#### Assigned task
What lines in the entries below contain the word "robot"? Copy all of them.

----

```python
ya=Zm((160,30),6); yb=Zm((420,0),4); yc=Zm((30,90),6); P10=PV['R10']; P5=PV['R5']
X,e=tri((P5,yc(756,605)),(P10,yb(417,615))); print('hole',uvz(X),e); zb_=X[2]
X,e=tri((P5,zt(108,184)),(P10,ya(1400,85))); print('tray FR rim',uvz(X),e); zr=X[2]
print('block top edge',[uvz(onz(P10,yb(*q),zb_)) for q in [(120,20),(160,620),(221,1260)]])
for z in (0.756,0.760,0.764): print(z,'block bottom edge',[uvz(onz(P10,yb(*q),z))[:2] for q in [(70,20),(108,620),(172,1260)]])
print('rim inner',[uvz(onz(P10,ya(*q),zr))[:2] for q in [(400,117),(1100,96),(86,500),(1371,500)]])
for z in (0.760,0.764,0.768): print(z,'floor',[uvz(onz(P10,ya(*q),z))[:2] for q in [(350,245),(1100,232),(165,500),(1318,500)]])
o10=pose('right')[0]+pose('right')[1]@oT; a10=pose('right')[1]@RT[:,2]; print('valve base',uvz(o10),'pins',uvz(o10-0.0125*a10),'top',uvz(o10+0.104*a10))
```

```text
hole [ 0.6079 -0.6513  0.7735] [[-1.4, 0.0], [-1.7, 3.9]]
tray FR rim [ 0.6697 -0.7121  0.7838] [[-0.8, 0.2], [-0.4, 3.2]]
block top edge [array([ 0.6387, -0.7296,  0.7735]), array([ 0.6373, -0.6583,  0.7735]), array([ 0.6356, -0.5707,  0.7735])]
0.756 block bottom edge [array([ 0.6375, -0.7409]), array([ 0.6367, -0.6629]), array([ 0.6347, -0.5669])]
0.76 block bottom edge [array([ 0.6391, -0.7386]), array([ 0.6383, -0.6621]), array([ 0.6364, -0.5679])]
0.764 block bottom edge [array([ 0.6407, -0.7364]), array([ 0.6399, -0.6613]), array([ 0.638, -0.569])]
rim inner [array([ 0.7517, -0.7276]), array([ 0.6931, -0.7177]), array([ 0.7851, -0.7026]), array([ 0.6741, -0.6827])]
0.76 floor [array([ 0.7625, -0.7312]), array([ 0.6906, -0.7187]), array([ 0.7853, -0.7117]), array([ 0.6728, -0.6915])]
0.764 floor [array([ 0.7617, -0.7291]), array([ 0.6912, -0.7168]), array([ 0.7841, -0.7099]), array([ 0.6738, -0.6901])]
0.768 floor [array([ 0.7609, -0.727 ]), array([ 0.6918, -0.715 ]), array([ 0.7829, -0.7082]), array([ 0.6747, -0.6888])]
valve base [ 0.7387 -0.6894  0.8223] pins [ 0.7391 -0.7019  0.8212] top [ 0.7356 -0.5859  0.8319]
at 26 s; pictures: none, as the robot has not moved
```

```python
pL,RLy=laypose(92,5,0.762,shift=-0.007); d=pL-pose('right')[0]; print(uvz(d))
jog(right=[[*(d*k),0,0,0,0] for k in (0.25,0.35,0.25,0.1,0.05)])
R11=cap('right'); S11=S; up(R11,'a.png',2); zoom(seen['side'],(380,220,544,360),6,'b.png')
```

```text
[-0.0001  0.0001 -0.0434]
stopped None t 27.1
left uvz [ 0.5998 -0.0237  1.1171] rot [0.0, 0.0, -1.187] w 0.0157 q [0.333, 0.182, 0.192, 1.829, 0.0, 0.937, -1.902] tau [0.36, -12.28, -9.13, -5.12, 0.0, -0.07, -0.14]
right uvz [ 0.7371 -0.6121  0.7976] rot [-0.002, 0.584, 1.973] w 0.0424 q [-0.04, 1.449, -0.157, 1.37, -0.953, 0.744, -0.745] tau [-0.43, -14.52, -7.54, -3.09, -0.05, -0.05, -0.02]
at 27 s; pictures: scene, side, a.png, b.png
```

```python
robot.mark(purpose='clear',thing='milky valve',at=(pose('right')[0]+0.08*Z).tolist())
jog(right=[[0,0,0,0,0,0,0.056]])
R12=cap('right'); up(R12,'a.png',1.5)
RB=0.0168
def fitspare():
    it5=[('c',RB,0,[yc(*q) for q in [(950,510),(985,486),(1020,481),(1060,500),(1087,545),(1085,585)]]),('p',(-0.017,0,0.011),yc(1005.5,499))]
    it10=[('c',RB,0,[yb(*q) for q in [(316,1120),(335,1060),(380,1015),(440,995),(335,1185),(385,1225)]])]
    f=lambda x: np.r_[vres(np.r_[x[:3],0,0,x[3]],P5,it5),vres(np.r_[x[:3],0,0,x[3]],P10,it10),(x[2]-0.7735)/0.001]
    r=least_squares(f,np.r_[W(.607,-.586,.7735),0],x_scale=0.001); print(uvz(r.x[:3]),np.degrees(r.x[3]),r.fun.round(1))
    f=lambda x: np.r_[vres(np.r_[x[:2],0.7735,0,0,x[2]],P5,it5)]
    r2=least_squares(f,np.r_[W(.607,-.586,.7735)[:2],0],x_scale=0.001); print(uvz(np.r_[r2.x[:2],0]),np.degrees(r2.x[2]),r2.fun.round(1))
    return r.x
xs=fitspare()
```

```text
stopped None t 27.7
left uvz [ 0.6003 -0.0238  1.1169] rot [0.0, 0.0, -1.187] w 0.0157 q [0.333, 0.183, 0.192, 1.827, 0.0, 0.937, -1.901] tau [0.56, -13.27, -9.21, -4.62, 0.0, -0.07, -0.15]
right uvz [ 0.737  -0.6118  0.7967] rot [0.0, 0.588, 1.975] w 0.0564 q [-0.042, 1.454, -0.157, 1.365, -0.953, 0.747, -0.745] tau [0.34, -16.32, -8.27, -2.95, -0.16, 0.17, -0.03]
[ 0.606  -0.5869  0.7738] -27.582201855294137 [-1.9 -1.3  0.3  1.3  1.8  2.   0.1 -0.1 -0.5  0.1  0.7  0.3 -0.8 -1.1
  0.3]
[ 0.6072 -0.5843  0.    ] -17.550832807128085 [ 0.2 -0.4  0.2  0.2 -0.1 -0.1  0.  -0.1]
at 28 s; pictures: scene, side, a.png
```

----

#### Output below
at 26 s; pictures: none, as the robot has not moved
robot.mark(purpose='clear',thing='milky valve',at=(pose('right')[0]+0.08*Z).tolist())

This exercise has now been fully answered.